Do you love and revere a powerful woman? The odds are good, and terrible, that she’s been chased.

Roberto Rodriguez-Estrada’s “Daphne” leapt at me while I read the poetry offerings in Fairy Tale Review. You may know the tale of Daphne the naiad, pursued with aggressive lust by Apollo — which is a classicist’s way, perhaps, of saying he was chasing her to rape her. She pleads for mercy, and is transformed into a laurel tree by either a rivergod who is her father, or Gaia, depending on source. Much in the manner of men who venerate that which they cannot conquest, Apollo comes to cherish laurels, which then crowned victors at the Pythian Games. We continue to associate laurels with plaudits in popular culture, from the Olympics to film festivals, heraldry to university graduates.

What of Daphne? isn’t the only question this poem asks. Rodriguez-Estrada gives us a grafting: a splinting of the Daphne myth with the tale of another, immediate speaker, one who can measure their coming-of-age through violence: “I will think of all / my greatest hits / my father’s belt against my ass / la fajiada que te voy a dar / the leather-lash and cattails / the eight-fisted whip / the blistering tumescence / of the warped tree I did / become”. The poem is a discomfiting, tautly lyric reminder that we are a world full of Daphnes, still: folk who flee, flinch and transmogrify ourselves in order to evade trauma, the tyranny of the lash, and more violations than can ever be put into poems.

I love this poem for all the reasons that a poem can keep me up at night and crowd my complacency into a corner (then defenestrate it) by day. Rodriguez-Estrada has reined in their use of the line so sharply: this poem flows, yes, but it also bridles.

Read “Daphne” here.
Roberto Rodriguez-Estrada is currently working on a collection of stories that riff on myths and fairy tales, taking place between Nicaragua and California in the wake of war and natural disasters.

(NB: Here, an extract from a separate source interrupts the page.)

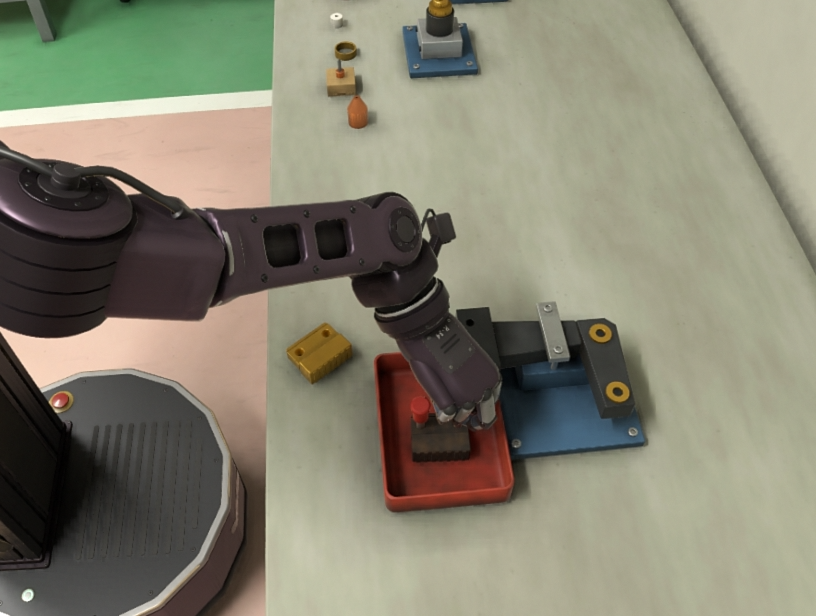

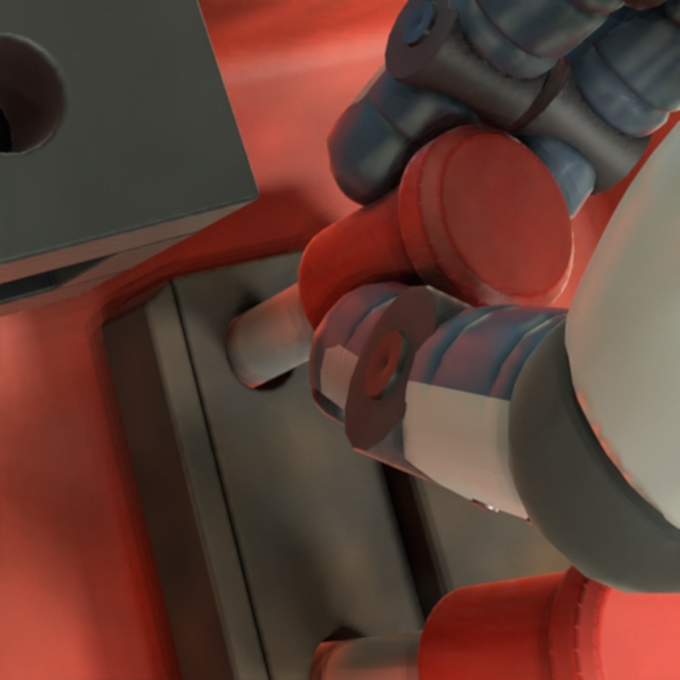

bon voyage.jpgThis is the ninth installment of Other Kinds of Men, a speculative poetry reader in honour of Ursula K. Le Guin. Speculative writing, which encompasses the major genres of mythology, fantasy and science fiction, has often given voice to the most relentless and ungovernable urgencies of this age, and any other. Le Guin understood this: that to write about dragons, ice worlds and other seeming oddities was, in fact, to write into the messy, riotous complexity of ourselves. Here’s to dragons, and here’s to Ursula.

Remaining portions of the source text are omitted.